Abstract

The valuation of equity is a central topic in finance and accounting from many fronts. However, equity valuation is still subjective as different analysts obtain target prices that are not similar despite using the same publicly available information. Growth has a substantial influence on the value of equities when using Gordon Growth Model. Nevertheless, initial high growth and a constant growth to perpetuity assumption whereby a company continues to grow indefinitely is considered to be naive and simplistic. Therefore, this study proposes the use of sigmoid growth curve equation that is expected to better capture practicalities of firm growth. The sigmoid curve consists of lag, exponential, stationary and decline phases. The aim of this study was to provide evidence of sigmoid growth patterns of Johannesburg Securities Exchange listed companies and to propose a model for valuing equities using principles behind the sigmoid growth curve. This has implications for improving accuracy when approximating the value of equities, detecting mispriced stocks and informing buy/ sell decisions. For this purpose, cumulative sustainable growth patterns of 64 JSE listed companies were examined using data from 1994 to 2014, followed by curve fitting to determine whether the profiles were sigmoid.
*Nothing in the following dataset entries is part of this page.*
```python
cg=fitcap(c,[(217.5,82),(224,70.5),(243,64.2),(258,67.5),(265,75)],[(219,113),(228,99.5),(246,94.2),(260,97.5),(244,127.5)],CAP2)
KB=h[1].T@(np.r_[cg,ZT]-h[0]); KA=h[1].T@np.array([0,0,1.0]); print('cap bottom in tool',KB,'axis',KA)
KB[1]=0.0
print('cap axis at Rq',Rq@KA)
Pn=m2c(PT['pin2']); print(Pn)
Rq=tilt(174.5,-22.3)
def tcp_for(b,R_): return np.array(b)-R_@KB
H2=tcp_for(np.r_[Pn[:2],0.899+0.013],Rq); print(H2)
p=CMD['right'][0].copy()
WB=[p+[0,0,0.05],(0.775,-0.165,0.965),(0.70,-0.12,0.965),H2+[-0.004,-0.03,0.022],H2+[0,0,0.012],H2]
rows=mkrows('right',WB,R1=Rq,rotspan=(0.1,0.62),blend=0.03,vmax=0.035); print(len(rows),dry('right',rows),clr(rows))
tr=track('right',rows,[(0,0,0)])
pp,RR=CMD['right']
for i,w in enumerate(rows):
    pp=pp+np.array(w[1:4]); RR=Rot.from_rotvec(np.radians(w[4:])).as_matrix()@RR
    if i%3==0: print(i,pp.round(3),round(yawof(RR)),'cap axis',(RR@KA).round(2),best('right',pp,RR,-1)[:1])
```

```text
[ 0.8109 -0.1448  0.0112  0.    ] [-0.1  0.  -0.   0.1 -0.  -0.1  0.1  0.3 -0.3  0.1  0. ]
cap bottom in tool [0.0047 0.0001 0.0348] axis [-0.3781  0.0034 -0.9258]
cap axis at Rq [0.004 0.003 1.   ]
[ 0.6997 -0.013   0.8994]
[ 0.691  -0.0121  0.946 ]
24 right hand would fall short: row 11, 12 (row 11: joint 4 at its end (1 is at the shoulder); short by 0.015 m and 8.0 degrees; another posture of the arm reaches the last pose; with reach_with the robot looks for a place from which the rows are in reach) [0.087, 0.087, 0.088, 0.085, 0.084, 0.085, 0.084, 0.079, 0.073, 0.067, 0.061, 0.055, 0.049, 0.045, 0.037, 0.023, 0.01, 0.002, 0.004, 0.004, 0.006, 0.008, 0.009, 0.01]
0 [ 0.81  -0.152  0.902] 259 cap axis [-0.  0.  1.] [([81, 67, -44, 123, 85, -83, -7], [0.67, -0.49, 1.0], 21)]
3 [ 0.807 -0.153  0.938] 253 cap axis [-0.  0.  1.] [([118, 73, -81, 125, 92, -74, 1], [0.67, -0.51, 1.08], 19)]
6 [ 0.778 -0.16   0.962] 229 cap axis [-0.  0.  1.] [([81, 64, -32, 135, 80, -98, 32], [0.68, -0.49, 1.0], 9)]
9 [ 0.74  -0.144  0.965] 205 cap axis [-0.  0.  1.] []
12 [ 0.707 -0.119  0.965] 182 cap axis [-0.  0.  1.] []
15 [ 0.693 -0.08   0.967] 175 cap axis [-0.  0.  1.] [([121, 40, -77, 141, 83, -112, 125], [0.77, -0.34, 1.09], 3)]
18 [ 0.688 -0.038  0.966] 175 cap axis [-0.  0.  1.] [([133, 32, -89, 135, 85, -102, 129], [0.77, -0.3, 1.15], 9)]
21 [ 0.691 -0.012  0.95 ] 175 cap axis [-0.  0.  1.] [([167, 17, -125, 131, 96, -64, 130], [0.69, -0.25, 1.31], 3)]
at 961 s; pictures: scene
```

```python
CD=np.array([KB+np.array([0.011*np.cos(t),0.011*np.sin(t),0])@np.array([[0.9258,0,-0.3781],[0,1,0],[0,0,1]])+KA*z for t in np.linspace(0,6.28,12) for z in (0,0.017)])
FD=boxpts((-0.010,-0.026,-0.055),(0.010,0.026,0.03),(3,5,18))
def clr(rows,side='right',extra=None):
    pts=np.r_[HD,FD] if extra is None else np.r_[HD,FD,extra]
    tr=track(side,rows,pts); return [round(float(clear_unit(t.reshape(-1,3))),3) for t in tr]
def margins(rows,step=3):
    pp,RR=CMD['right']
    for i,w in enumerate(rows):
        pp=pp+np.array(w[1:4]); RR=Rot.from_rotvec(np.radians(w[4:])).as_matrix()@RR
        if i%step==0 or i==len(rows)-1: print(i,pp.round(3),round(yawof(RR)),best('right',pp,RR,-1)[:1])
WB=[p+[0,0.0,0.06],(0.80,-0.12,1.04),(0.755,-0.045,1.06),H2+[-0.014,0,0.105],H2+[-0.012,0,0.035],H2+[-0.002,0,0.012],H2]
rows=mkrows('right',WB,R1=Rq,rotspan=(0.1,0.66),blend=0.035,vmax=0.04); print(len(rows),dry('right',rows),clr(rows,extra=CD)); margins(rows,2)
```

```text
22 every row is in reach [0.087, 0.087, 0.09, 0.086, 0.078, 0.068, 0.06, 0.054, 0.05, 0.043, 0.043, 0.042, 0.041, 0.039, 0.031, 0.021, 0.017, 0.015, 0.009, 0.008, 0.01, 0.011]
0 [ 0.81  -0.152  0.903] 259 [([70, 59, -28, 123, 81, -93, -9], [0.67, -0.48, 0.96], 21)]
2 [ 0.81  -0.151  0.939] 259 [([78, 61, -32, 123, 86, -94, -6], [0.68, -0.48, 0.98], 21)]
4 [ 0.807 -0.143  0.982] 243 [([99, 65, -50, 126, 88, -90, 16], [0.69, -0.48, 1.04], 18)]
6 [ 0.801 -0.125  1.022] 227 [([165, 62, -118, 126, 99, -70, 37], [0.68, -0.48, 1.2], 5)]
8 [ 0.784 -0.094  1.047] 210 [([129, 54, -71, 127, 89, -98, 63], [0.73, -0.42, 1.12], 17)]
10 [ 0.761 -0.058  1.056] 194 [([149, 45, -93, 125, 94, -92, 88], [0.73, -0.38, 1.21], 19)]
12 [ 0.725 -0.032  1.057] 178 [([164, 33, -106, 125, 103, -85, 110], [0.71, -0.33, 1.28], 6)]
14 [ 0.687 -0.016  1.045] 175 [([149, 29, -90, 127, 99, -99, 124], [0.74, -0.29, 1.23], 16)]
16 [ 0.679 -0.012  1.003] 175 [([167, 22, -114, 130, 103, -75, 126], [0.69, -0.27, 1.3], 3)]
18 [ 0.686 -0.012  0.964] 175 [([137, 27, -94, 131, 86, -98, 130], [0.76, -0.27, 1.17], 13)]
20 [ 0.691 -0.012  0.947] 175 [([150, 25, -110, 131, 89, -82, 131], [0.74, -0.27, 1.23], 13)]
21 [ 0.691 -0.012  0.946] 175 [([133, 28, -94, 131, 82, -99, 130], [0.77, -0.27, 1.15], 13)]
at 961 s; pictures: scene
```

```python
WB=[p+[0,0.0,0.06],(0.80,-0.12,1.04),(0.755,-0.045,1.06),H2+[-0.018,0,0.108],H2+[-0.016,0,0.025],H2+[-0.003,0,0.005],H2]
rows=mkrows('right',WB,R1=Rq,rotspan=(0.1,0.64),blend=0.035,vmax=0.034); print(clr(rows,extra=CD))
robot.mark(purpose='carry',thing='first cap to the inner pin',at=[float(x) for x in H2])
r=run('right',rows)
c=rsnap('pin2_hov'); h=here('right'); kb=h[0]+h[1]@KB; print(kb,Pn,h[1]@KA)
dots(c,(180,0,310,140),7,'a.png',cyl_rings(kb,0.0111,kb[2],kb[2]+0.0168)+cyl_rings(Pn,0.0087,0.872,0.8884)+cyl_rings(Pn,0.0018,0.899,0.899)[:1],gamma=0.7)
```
Interestingly, 50% of the firms showed typical sigmoid growth patterns. Ultimately, a model was developed for valuing equities by replacing growth, g, in the Gordon Growth Model with equivalent parameters in the sigmoid equation. In conclusion, the findings of this study accentuate that the Gordon Growth Model for equity valuation must factor in the complex growth parameters of firms in order to circumvent mispricing shares.